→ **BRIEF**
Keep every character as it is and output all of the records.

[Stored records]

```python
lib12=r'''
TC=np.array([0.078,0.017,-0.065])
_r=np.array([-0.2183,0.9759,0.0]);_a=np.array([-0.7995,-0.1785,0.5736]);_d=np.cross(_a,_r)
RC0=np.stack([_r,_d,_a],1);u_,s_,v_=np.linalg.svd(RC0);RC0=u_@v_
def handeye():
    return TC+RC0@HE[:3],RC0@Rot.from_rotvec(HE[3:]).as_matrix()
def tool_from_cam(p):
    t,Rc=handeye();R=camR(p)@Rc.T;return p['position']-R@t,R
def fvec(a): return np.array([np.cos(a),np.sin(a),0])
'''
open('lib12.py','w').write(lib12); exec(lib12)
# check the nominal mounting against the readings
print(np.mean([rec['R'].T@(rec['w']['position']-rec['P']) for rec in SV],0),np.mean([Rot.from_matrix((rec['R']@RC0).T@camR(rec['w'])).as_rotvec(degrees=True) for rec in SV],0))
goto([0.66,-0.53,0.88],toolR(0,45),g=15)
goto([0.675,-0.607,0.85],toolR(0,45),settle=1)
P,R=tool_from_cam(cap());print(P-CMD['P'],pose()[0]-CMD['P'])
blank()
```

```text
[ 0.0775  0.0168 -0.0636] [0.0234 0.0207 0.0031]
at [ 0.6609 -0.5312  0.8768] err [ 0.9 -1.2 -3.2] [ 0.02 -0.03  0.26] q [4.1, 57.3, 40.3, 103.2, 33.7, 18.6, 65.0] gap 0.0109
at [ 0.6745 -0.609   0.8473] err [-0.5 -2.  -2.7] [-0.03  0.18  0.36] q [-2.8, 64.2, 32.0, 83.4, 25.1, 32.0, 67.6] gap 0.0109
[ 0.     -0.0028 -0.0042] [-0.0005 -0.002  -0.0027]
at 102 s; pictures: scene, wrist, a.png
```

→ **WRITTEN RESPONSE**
```python
lib12=r'''
TC=np.array([0.078,0.017,-0.065])
_r=np.array([-0.2183,0.9759,0.0]);_a=np.array([-0.7995,-0.1785,0.5736]);_d=np.cross(_a,_r)
RC0=np.stack([_r,_d,_a],1);u_,s_,v_=np.linalg.svd(RC0);RC0=u_@v_
def handeye():
    return TC+RC0@HE[:3],RC0@Rot.from_rotvec(HE[3:]).as_matrix()
def tool_from_cam(p):
    t,Rc=handeye();R=camR(p)@Rc.T;return p['position']-R@t,R
def fvec(a): return np.array([np.cos(a),np.sin(a),0])
'''
open('lib12.py','w').write(lib12); exec(lib12)
# check the nominal mounting against the readings
print(np.mean([rec['R'].T@(rec['w']['position']-rec['P']) for rec in SV],0),np.mean([Rot.from_matrix((rec['R']@RC0).T@camR(rec['w'])).as_rotvec(degrees=True) for rec in SV],0))
goto([0.66,-0.53,0.88],toolR(0,45),g=15)
goto([0.675,-0.607,0.85],toolR(0,45),settle=1)
P,R=tool_from_cam(cap());print(P-CMD['P'],pose()[0]-CMD['P'])
blank()
```

```text
[ 0.0775  0.0168 -0.0636] [0.0234 0.0207 0.0031]
at [ 0.6609 -0.5312  0.8768] err [ 0.9 -1.2 -3.2] [ 0.02 -0.03  0.26] q [4.1, 57.3, 40.3, 103.2, 33.7, 18.6, 65.0] gap 0.0109
at [ 0.6745 -0.609   0.8473] err [-0.5 -2.  -2.7] [-0.03  0.18  0.36] q [-2.8, 64.2, 32.0, 83.4, 25.1, 32.0, 67.6] gap 0.0109
[ 0.     -0.0028 -0.0042] [-0.0005 -0.002  -0.0027]
at 102 s; pictures: scene, wrist, a.png
```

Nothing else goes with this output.